Thimble Theatre is such a great strip that after reading it you'll distrust all other art forms for hours after you close the book, because surely they cannot be as absorbing and funny and weird and great as
Thimble Theatre.
*****
A Major, Popular Cartoonist Returns With New Work
Elle Humour, Julie Doucet, PictureBox, $39.95, 1584232463
How many questions about today's comics industry and comics community shenanigans can be answered, "I don't care; where's the new Julie Doucet book?" Pretty much all of them.
*****
A Fun Book From Someone You've Never Read Before
The Mourning Star, Kaz Strzepek, Bodega, $13, 0977767914
A
Cobalt 60 for the post-Fort Thunder generation.
*****
It wasn't even five years ago when
one of these experiences in a month or two was a rare enough thing you went to the comic shop the second you heard about any one of them, no matter how tired or poor you were.
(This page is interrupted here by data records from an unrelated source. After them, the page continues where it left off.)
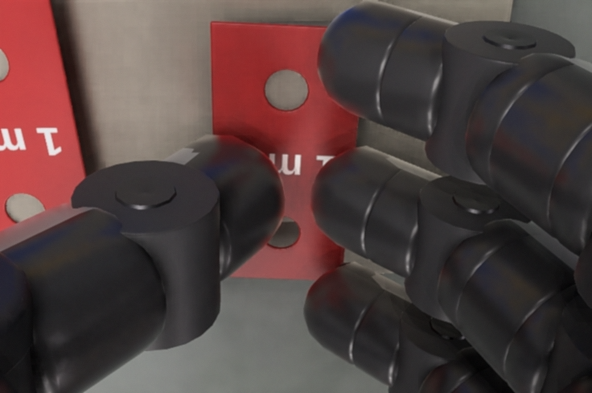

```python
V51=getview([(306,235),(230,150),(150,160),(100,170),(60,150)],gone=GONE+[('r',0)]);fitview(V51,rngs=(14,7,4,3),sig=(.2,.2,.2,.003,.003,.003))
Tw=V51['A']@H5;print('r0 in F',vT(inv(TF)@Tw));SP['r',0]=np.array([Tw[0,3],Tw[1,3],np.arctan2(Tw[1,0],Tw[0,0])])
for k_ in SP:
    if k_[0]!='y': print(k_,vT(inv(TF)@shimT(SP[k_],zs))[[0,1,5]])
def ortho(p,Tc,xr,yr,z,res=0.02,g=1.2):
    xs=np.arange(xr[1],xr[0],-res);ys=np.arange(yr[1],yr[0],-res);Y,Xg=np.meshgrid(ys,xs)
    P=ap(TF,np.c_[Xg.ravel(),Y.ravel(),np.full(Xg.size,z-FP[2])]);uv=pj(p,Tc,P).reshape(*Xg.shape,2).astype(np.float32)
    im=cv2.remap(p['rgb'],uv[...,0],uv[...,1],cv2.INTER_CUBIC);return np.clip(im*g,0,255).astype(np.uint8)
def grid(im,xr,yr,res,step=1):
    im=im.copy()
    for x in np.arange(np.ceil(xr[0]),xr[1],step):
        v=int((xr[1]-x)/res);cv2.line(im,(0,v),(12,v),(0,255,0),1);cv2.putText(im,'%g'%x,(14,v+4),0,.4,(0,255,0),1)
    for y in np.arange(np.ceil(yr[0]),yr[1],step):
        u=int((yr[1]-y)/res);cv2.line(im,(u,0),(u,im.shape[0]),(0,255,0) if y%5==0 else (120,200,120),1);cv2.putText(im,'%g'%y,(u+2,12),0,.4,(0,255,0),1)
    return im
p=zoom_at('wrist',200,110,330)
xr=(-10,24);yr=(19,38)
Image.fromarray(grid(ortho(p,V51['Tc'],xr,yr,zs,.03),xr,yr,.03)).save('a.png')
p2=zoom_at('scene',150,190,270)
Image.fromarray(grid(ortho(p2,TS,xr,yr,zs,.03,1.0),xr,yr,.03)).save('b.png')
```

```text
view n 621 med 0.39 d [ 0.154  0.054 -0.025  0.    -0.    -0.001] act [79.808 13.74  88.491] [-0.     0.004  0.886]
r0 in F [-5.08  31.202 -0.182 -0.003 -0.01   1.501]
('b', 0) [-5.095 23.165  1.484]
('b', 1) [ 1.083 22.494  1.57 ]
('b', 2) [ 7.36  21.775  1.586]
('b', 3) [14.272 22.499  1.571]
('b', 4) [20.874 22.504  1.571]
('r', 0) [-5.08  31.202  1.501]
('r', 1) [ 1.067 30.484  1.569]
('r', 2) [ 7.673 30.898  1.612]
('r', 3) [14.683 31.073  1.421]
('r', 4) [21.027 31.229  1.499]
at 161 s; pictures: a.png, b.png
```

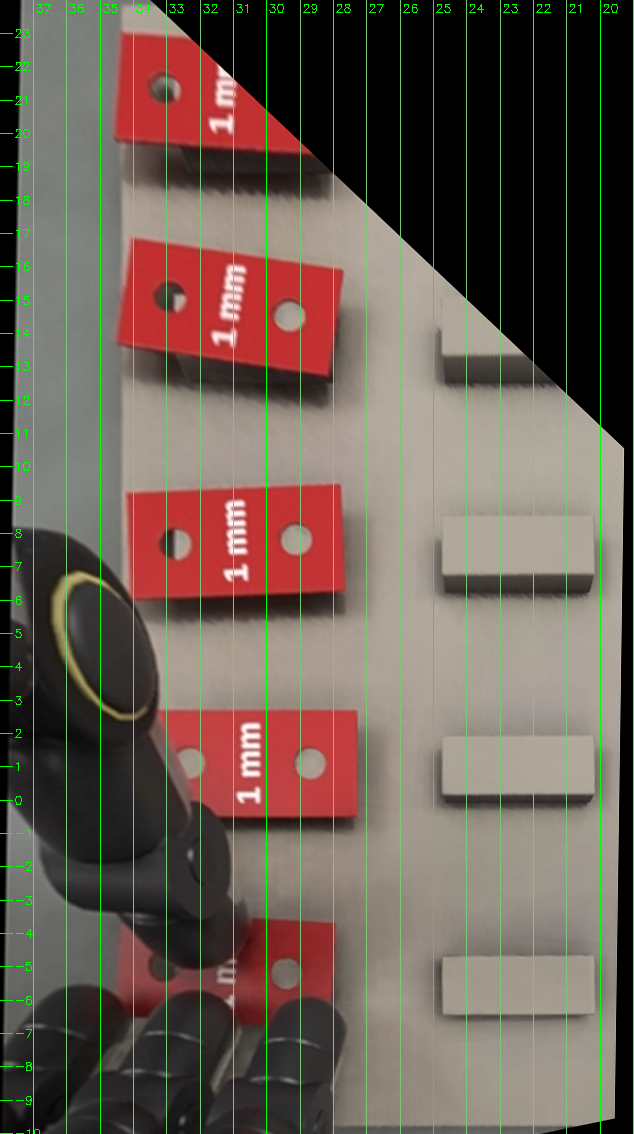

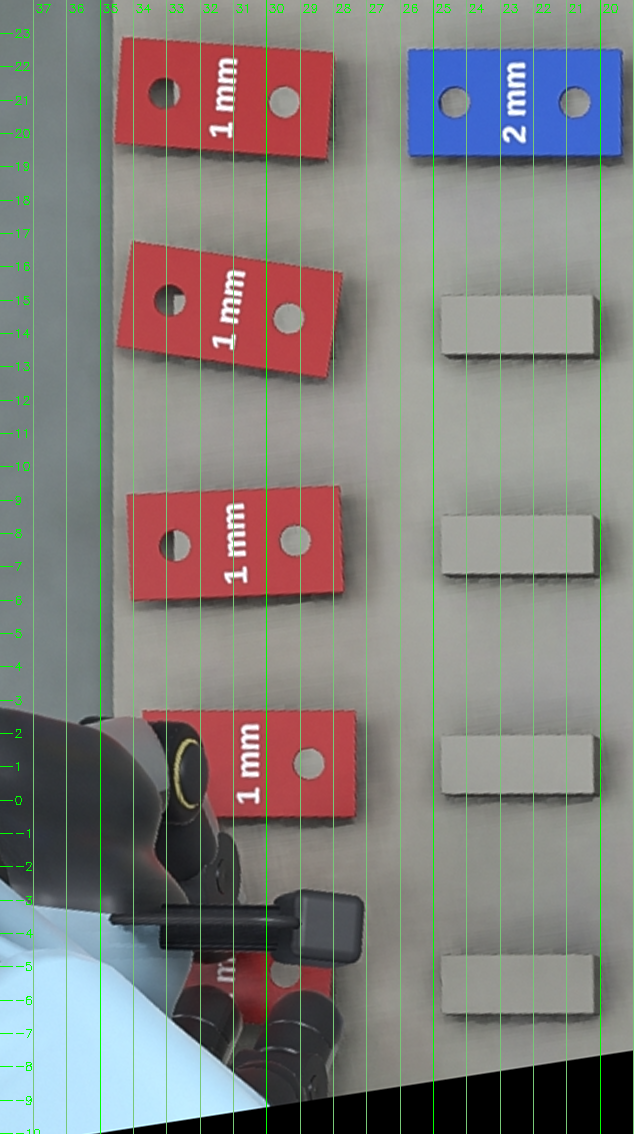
You just went. Today, you not only have the above, you have substitute examples for each of the above, you have Ignatz books and hand-sewn comics, you have a half-dozen or so decent mainstream serials, you have upscale re-formattings of rock solid mainstream performers, you have people offering up Dick Briefer reprints out of left field, you have a Brian Chippendale comic to go buy, and you have dozens of manga series worth sampling. It's all quite ridiculous, thank you very much. It's all quite wonderful, too.
It's easy to forget that the foundation for everything else that's important about comics are works of art that enlighten and entertain, not simply whatever news makes it to the top of yell-about-it mountain. These are pretty amazing times. Enjoy them. Read a comic!